A Hyderabad accountant transferred ₹1.2 crore in 2026 to a WhatsApp number that looked like her director. The display photo matched. The name matched. The instructions sounded urgent and reasonable. The fraud surfaced 4 days later, and by then the bank account on the receiving side had already been used for 4 other scams. If you work in finance, accounts, or operations at any Indian company, this is the scam most likely to hit you next.
Who this is for
Finance staff, accountants, executive assistants, junior managers, HR teams, and anyone authorised to move company money or send sensitive information. Founders and directors should also read this and forward it to their teams. The scam works on careful, experienced people. It is engineered to bypass professional skepticism, not technical skill.
What happened in Hyderabad
In early 2026, an accountant at a Hyderabad company received a WhatsApp message from an unknown Indian mobile number. The profile photo was her company director. The display name was the director’s full name. The first message was casual, then quickly turned into a business instruction: an urgent vendor payment had to go out, the director was tied up in a meeting, and the staff member should process the transfer right away.
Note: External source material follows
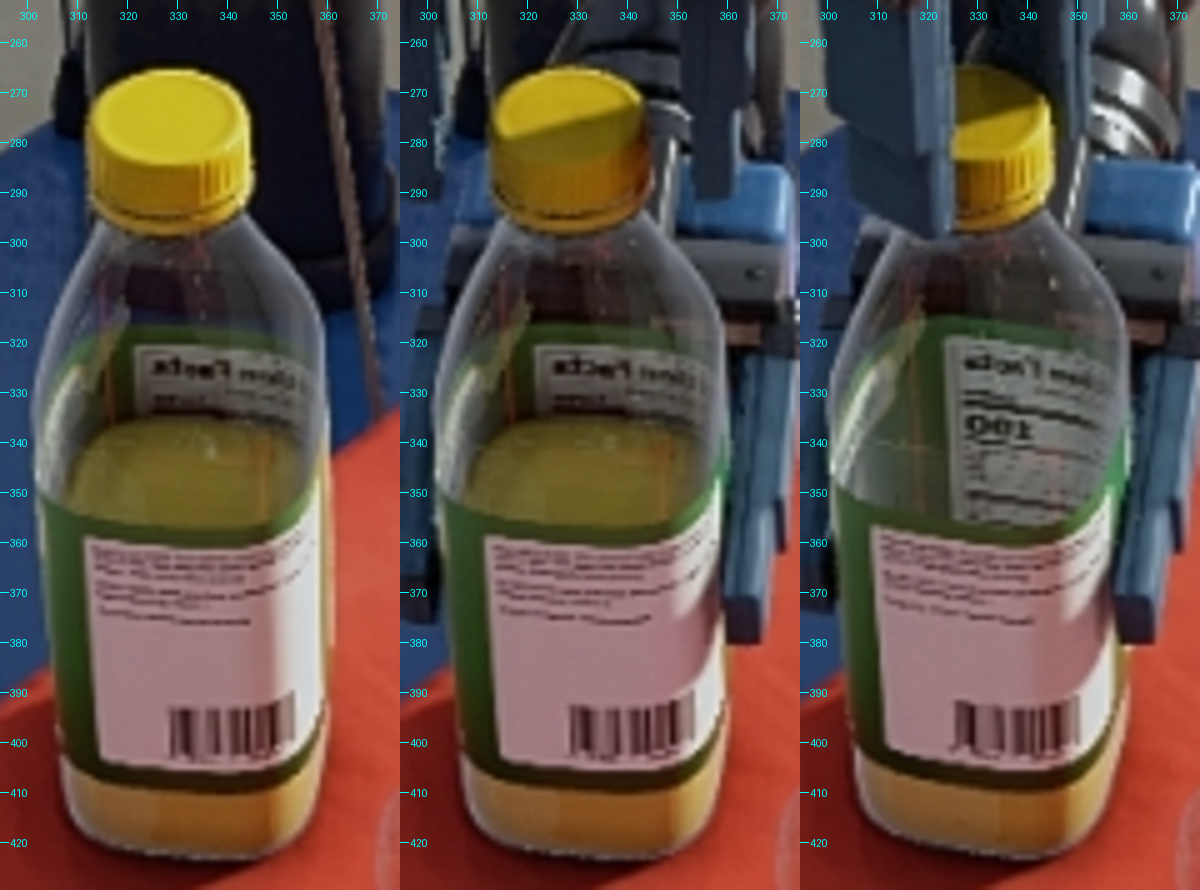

Over a sequence of messages, the accountant initiated transfers totalling ₹1.2 crore to bank accounts the scammer provided. She did what most loyal employees do when the boss asks for something urgent. She acted.
The fraud surfaced 4 days later when the actual director was asked about the payments. By then, the receiving bank account had been frozen by a separate complaint. Investigators learned the same mule account had been used in 4 other similar scams across different Indian cities in the weeks before. The pattern was industrial, not opportunistic.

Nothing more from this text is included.